What's the behavior of $\displaystyle\sum_{n=1}^\infty (z+\sqrt{5}+2i)^{n!}$ outside its radius of convergence?

Question

I want to check the behavior of $$\displaystyle\sum_{n=1}^\infty (z+\sqrt{5}+2i)^{n!}$$ outside its radius of convergence.

I've tried to use the ratio test as follows: $$\left|\frac{(z-\sqrt{5}+2i)^{(n+1)!}}{(z-\sqrt{5}+2i)^{n!}}\right|=|(z-\sqrt{5}+2i)^{nn!}|$$ This will converge to zero, if $|z-\sqrt{5}+2i|<1$.

However, what's about the cases $|z-\sqrt{5}+2i|=1$. How can I show convergence or divergence in this case?
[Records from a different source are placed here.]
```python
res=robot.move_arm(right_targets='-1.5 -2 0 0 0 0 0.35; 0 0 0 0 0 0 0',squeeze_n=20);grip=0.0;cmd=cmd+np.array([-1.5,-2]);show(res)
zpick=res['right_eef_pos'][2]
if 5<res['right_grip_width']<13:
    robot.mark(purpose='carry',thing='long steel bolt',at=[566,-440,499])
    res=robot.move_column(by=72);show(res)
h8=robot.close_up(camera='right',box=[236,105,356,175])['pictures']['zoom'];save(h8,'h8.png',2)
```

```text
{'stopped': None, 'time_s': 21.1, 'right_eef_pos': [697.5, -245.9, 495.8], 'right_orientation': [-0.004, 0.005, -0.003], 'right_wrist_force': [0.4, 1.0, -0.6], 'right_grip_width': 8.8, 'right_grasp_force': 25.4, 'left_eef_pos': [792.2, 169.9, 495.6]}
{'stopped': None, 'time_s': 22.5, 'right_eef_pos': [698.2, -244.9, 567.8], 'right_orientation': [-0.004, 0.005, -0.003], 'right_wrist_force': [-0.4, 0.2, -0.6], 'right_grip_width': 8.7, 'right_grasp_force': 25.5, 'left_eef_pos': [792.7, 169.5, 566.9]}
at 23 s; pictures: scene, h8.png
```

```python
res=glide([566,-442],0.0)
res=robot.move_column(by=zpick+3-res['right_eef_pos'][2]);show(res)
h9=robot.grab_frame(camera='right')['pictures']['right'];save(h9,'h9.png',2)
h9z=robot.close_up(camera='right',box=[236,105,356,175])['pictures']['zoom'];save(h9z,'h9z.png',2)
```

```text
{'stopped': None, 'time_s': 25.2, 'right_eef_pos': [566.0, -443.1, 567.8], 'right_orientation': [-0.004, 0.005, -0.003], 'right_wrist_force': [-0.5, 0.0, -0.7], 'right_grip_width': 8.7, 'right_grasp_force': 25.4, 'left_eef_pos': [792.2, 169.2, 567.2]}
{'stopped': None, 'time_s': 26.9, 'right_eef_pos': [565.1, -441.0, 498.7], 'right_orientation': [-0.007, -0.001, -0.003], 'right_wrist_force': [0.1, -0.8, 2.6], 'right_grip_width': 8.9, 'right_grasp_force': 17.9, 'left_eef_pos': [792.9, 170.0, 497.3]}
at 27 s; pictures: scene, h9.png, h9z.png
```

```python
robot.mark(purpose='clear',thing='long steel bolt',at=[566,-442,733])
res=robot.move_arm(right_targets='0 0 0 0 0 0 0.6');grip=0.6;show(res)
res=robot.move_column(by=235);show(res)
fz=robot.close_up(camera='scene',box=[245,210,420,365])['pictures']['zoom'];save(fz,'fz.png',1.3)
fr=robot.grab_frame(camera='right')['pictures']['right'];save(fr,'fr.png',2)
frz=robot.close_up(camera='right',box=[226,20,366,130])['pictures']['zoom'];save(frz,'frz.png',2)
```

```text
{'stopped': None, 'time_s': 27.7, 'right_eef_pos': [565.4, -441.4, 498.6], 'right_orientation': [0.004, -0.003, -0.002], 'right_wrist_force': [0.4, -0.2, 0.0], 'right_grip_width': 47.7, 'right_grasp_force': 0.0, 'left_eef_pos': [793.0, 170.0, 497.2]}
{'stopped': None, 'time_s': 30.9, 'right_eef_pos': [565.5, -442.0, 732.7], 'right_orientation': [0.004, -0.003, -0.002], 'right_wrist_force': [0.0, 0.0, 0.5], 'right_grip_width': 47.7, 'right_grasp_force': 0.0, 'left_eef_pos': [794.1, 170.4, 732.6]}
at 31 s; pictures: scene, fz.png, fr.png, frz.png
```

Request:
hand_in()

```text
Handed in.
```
EDIT: I've updated my question to make things more clear. Why I was down-voted for that?

Answer 1

Evidently, this is a power series around $-\sqrt 5 -2i$, so you really should make a change of variable and look at the power series $$\sum z^{n!}.$$

The ratio test for series will indeed give you the correct radius of convergence 1, as you have written in your question.

However, the ratio test never helps you for boundary behaviour.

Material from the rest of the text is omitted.